El médico no es un proveedor de servicios a la carta, sino un garante del bienestar y la seguridad del paciente. Un aspecto aún más delicado en este caso es que el cirujano era pareja sentimental de la madre y convivía de manera cotidiana con la adolescente.
Esta cercanía compromete la objetividad clínica: la confianza y la intimidad familiar pueden haber influido en su disposición a aceptar una cirugía que, en condiciones normales, debería haberse rechazado. La ética médica reconoce que cuando existen vínculos afectivos cercanos entre médico y paciente, o con su familia, el juicio clínico puede nublarse y el riesgo de complacencia se eleva. En estos escenarios, la obligación profesional no es satisfacer al entorno familiar, sino derivar el caso a un colega independiente, capaz de valorar con imparcialidad la pertinencia y los riesgos del procedimiento.
El conflicto de interés aquí no es sólo económico, sino relacional y afectivo: operar a la hija de la pareja sentimental coloca al cirujano en una situación incompatible con el deber de objetividad y con el principio de justicia clínica
¿LAS CIRUGÍAS PLÁSTICAS DEBEN PROHIBIRSE?
Tras este caso, ya se ha planteado que es indispensable prohibir legalmente las cirugías estéticas en menores de edad. Esta propuesta abre un debate complejo ya que una prohibición absoluta podría obstaculizar cirugías reconstructivas necesarias para el desarrollo y la salud integral de ciertos niños y adolescentes frente a una situación que debería ser de sentido común y de experiencia profesional.

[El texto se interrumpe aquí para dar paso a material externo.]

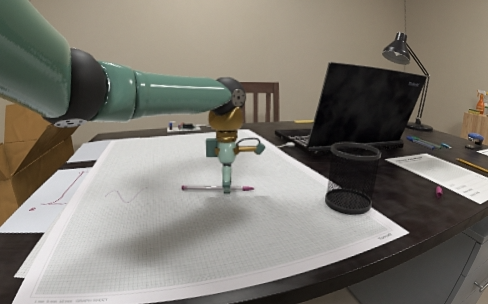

No puedo estar de acuerdo con usar la ley para educar de esta forma, sin embargo, parece que dejar un vacío legal y confiar en la discrecionalidad médica ha demostrado ser insuficiente. El dilema no es entre prohibir o permitir, sino entre regular con criterios claros: • Prohibir de manera expresa cirugías estéticas electivas en menores de edad.
• Permitir procedimientos reconstructivos bajo estricta indicación médica y con aval de comités de ética hospitalarios.

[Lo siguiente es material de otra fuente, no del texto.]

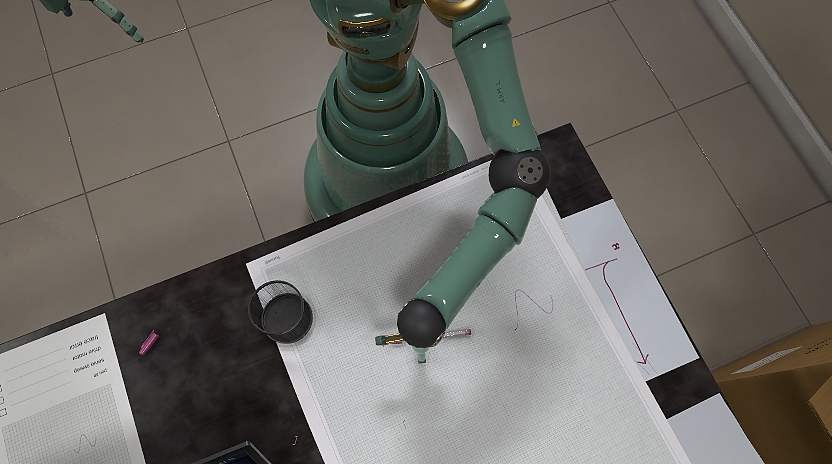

• Prevenir y sancionar conflictos de interés que comprometan la objetividad clínica, como los que surgen de vínculos afectivos o familiares.
• Pero que quede claro, la ley, en este caso, no suplanta la lex artis, la complementa y la protege frente a intereses comerciales, presiones familiares o decisiones precipitadas. La indignación contra la madre refleja la tendencia social a moralizar la tragedia en términos individuales, mientras se deja intacta la responsabilidad estructural, es decir, un sistema de salud que permite cirugías no justificadas en niñas, un mercado estético en expansión y una profesión médica que a veces confunde la demanda del cliente con la necesidad clínica.
La pregunta clave no es si la madre actuó bien o mal, sino cómo fue posible que un médico certificado aceptara operar a una niña de 14 años sin justificación terapéutica y en un contexto de evidente conflicto de interés. Este caso debe servir como línea roja para la profesión médica. No basta con esperar a que la ley prohíba lo que la ética clínica ya considera inaceptable. Los médicos tienen la obligación de objetar, derivar y rechazar procedimientos que carecen de beneficio y exponen a los pacientes a riesgos desproporcionados. La cirugía estética no puede reducirse a un mercado que satisface deseos, sino que debe preservarse como una práctica regida por la lex artis, la prudencia y el deber de cuidado.
Si algo enseña este dramático caso es que la medicina pierde su sentido cuando abdica de su responsabilidad ética. Y que, sólo recuperando la objetividad, la integridad profesional y la valentía de decir NO, podremos evitar que historias como esta se repitan.